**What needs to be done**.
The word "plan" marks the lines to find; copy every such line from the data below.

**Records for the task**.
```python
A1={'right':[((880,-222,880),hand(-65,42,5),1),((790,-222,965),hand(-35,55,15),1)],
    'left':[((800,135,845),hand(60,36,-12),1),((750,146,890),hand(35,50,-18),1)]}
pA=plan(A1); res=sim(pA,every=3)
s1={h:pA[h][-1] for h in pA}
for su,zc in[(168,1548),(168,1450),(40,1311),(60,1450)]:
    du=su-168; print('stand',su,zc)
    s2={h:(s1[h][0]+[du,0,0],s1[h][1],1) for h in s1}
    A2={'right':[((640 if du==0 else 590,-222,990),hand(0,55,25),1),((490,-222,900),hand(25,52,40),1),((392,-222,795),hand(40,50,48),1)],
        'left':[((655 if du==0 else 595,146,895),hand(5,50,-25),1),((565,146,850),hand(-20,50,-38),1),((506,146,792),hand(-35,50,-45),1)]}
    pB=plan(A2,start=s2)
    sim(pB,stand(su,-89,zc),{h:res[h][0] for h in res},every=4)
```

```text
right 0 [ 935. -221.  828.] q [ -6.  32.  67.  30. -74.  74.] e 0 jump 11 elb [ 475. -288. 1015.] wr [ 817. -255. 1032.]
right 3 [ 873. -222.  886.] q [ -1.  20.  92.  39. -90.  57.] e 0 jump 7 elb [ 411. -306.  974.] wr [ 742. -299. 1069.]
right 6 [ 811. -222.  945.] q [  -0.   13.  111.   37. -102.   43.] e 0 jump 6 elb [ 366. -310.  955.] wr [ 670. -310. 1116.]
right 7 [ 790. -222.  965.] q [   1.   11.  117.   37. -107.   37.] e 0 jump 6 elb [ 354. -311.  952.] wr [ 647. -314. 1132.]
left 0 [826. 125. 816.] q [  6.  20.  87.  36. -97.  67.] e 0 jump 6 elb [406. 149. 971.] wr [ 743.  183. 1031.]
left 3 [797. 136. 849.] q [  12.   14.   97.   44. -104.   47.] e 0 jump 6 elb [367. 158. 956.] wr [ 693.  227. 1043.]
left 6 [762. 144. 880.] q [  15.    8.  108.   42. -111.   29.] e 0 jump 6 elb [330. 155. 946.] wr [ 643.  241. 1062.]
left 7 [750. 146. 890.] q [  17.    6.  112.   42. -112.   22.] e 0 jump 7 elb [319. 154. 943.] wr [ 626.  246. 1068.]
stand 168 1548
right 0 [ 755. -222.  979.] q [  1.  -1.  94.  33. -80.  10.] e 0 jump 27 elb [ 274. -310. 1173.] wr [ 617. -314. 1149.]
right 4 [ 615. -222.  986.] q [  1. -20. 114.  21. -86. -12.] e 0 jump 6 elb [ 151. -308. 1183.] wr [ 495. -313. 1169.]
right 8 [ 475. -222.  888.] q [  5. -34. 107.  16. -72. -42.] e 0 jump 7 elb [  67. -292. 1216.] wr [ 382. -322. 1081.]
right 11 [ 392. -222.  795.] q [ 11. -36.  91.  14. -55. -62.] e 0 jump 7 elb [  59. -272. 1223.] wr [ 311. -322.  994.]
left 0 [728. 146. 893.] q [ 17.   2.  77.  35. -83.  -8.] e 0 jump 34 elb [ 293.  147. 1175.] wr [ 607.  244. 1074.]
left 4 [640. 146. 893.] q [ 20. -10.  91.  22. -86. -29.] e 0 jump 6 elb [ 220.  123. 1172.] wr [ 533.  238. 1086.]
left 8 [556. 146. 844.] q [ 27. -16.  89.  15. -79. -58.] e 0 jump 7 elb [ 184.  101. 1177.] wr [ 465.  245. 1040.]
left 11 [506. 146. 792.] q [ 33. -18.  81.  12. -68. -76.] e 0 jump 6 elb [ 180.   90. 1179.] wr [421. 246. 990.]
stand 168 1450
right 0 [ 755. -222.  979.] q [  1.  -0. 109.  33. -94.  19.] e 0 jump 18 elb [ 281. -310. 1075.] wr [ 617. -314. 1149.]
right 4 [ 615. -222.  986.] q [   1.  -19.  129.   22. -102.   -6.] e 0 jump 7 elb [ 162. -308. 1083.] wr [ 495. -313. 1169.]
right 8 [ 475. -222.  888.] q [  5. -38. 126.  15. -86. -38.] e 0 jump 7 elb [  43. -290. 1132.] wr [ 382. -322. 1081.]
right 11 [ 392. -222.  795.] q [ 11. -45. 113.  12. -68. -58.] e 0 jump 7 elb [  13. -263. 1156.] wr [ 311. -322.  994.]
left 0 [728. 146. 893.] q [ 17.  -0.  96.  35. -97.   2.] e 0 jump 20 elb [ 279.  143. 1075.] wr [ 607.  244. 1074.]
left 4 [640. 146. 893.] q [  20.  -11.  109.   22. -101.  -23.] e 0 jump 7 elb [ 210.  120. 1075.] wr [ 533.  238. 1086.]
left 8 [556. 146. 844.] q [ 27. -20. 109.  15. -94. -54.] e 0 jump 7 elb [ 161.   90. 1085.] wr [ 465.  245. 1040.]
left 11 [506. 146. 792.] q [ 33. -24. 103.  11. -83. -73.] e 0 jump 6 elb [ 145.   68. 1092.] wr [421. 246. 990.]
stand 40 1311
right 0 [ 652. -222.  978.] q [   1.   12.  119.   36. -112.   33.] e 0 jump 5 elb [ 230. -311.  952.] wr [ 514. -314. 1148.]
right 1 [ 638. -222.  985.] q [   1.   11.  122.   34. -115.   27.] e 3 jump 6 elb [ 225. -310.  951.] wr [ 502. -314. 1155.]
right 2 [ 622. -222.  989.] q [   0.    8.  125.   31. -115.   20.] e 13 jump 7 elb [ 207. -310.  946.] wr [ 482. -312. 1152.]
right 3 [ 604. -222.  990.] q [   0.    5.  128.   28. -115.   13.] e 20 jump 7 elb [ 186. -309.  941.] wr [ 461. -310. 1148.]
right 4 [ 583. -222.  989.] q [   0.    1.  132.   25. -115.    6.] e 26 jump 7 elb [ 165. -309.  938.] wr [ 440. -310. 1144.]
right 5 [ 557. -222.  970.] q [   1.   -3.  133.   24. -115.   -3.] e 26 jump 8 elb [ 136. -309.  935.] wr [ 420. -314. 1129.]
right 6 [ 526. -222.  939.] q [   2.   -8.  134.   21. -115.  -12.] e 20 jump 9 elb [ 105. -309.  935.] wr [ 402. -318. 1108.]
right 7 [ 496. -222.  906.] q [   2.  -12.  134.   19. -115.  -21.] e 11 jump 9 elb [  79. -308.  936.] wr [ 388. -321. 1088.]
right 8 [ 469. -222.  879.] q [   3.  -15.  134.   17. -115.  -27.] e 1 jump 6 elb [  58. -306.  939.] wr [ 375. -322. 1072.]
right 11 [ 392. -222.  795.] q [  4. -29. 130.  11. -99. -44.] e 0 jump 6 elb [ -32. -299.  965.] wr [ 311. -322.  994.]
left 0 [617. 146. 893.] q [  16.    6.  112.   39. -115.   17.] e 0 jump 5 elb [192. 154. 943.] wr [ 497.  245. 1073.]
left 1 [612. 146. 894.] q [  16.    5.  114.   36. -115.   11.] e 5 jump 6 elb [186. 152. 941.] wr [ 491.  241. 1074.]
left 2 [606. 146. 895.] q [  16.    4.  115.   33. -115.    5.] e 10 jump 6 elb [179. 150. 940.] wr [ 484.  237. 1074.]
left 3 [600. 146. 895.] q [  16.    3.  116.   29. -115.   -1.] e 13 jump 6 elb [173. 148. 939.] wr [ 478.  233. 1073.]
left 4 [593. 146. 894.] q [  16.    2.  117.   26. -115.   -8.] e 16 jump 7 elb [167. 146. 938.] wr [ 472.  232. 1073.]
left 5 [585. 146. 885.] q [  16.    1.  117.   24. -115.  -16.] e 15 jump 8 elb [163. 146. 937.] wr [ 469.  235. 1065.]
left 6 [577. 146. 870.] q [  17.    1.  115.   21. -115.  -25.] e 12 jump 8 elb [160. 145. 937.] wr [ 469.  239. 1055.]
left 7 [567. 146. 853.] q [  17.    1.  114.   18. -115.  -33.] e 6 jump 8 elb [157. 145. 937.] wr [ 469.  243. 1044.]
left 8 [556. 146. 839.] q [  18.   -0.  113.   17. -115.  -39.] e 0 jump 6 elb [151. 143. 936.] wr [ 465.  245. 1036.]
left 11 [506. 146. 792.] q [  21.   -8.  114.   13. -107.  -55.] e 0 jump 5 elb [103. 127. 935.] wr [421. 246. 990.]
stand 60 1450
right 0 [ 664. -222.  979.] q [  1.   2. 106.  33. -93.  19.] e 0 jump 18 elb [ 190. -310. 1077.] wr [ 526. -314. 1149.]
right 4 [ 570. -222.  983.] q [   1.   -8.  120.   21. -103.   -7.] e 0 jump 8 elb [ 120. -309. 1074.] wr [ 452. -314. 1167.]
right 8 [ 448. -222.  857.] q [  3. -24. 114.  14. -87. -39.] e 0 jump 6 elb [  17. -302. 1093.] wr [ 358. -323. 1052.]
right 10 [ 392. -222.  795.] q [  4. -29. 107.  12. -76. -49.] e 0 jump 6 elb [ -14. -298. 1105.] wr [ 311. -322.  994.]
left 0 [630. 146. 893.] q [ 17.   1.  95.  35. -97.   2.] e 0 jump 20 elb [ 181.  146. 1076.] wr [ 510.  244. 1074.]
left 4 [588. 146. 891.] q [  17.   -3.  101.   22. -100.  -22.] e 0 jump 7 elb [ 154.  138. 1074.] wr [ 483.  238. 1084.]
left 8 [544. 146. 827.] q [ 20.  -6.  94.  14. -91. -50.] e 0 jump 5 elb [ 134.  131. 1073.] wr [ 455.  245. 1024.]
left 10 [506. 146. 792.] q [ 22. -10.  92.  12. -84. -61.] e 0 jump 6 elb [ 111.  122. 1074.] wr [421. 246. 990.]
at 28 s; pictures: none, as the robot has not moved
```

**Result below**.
pA=plan(A1); res=sim(pA,every=3)
    pB=plan(A2,start=s2)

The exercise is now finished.